Shavit has been particularly critical of the prime minister’s Iran policy which has caused tension with the Obama administration, threatening a breach in the traditional pattern of bipartisan support for Israel in Washington. While Netanyahu has significant support from Republicans, he would need, should he be re-elected today, to work with the current White House until power changes hands in January 2017. Yet, after his Congress speech, he will have even less support within the Obama team.

Indeed, a US-led framework deal with Iran this month may only exacerbate the rift in bilateral relations if the prime minister is re-elected. Especially in these circumstances, a unilateral Israeli strike against Tehran’s nuclear programme facilities could not be ruled out.

Netanyahu has also alienated many in Europe, too. There was significant European concern expressed last year, for instance, during the war in Gaza, with UK Deputy Prime Minister Nick Clegg condemning Israel for a “deliberately disproportionate form of collective punishment” and the “unimaginable human suffering” of the Palestinians.

Many in Europe have also been frustrated by the lack of energy and inclination that Netanyahu has shown toward negotiating a peace deal with Palestinians in recent years, despite US pressure. This disillusionment has only been heightened during the Israeli election campaign as the prime minister’s team declared that his so-called "Bar Ilan speech" from 2009, in which he expressed support for a “demilitarised Palestinian state,” is no longer official policy.

Yesterday, Netanyahu asserted that “anyone who goes about establishing a Palestinian state today and vacating territory is giving attack territory to extremist Islam to be used against the state of Israel. That is the real reality that has been created here in recent years. Whoever ignores this is putting his head in the sand."

Partly driven by frustration with Israel’s recent stance, the European Parliament approved a resolution in December recognising, in principle, “Palestine” as a state. This mirrors votes in several national legislatures, including the United Kingdom, Spain, Ireland and France.

It is in this context that the Zionist Union has said it would seek to improve ties with the Obama administration and Europe. It would also try to rejuvenate negotiations with the Palestinians, although prospects for a breakthrough should not be over-estimated.

While international issues form the backdrop to the election, domestic economic issues are uppermost in many Israeli minds. Specifically, the rising cost of living, including housing costs.
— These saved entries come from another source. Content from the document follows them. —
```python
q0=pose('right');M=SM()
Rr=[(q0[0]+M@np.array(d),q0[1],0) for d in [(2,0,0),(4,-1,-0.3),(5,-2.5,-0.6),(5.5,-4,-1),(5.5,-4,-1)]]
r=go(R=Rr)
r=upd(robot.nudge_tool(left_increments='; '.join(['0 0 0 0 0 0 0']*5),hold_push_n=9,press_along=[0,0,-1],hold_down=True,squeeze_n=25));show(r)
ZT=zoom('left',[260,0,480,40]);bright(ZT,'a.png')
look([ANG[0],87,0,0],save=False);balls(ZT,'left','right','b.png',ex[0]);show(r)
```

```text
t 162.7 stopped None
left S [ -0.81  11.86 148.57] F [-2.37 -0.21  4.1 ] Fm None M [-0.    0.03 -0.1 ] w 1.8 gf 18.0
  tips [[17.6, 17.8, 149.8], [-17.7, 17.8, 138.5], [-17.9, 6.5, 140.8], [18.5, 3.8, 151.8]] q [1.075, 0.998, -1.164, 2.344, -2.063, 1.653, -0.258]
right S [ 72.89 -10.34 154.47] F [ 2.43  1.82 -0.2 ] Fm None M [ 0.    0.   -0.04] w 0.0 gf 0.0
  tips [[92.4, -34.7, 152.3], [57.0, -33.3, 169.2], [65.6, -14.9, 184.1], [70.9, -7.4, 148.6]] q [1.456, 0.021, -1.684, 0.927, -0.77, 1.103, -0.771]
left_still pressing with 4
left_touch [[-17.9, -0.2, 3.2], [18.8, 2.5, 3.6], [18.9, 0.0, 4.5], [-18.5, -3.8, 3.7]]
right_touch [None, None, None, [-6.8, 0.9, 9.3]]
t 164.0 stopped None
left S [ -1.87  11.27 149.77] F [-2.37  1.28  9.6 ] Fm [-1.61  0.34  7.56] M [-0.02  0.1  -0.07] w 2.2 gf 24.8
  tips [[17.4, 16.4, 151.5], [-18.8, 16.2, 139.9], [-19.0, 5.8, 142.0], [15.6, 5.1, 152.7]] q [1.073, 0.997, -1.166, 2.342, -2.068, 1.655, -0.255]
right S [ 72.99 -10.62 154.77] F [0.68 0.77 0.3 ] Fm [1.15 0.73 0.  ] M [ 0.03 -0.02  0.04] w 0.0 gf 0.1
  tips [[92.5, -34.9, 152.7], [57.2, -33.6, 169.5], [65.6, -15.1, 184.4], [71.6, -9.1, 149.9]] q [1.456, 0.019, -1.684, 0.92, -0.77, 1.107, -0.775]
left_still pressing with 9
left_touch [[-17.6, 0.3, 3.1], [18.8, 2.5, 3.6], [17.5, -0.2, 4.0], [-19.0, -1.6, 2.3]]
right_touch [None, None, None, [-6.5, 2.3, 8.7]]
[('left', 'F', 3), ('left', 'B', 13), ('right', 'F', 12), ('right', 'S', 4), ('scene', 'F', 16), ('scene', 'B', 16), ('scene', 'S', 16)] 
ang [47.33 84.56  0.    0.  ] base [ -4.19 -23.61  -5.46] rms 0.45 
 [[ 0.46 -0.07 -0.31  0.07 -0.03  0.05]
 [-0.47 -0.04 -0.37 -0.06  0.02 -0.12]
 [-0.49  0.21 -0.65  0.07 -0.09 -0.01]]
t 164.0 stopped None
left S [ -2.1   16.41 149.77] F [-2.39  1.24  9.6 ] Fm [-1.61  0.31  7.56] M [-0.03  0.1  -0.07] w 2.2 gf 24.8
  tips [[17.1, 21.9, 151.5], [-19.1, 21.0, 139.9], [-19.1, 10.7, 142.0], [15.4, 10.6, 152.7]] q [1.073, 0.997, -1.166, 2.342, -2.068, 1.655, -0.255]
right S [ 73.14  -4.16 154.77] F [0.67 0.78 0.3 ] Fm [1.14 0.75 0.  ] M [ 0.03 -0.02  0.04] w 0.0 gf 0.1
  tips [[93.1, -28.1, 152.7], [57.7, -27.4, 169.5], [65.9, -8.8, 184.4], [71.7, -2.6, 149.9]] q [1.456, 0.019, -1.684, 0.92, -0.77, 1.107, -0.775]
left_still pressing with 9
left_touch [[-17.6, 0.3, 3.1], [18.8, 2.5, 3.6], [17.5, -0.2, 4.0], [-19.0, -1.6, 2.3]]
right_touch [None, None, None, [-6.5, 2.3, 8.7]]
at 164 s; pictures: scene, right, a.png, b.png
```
Last month, for instance, a report by the Israeli state comptroller put “substantial blame” on the Netanyahu government for a greater than 50 per cent rise in house price over the past 5 years, in part because of the bureaucratic delays holding back the speed of house building. Moreover, according to the Bank of Israel, a basket of basic products was 12 per cent more expensive in Israel than the OECD average last year.

Official statistics indicate over 40 per cent of Israelis are in a constant state of overdraft. And it is this economic context which helps explain why Netanyahu’s domestic opponents now sense there is significant opportunity to unseat him.

However, even if the Zionist Union wins more seats than Netanyahu’s conservative Likud party, it will still need to overcome the hurdle of forming a coalition with a variety of nationalist and religious parties to secure the requisite 61 seats in the Knesset. This will not be easy, especially as the prime minister remains a formidable dealmaker and his ability to forge a potential coalition across the fragmented political landscape should not be under-estimated. Thus, even if Likud wins less seats today than the Zionist Union, he could yet remain in office.

Taken overall, at a moment when the country faces key international challenges, an unstable coalition is more likely than a decisive victory. Given the fragmentation of the Israeli political system, this could not just mean further political uncertainty but also complicate the new government’s task of developing a clear, coherent domestic and international agenda.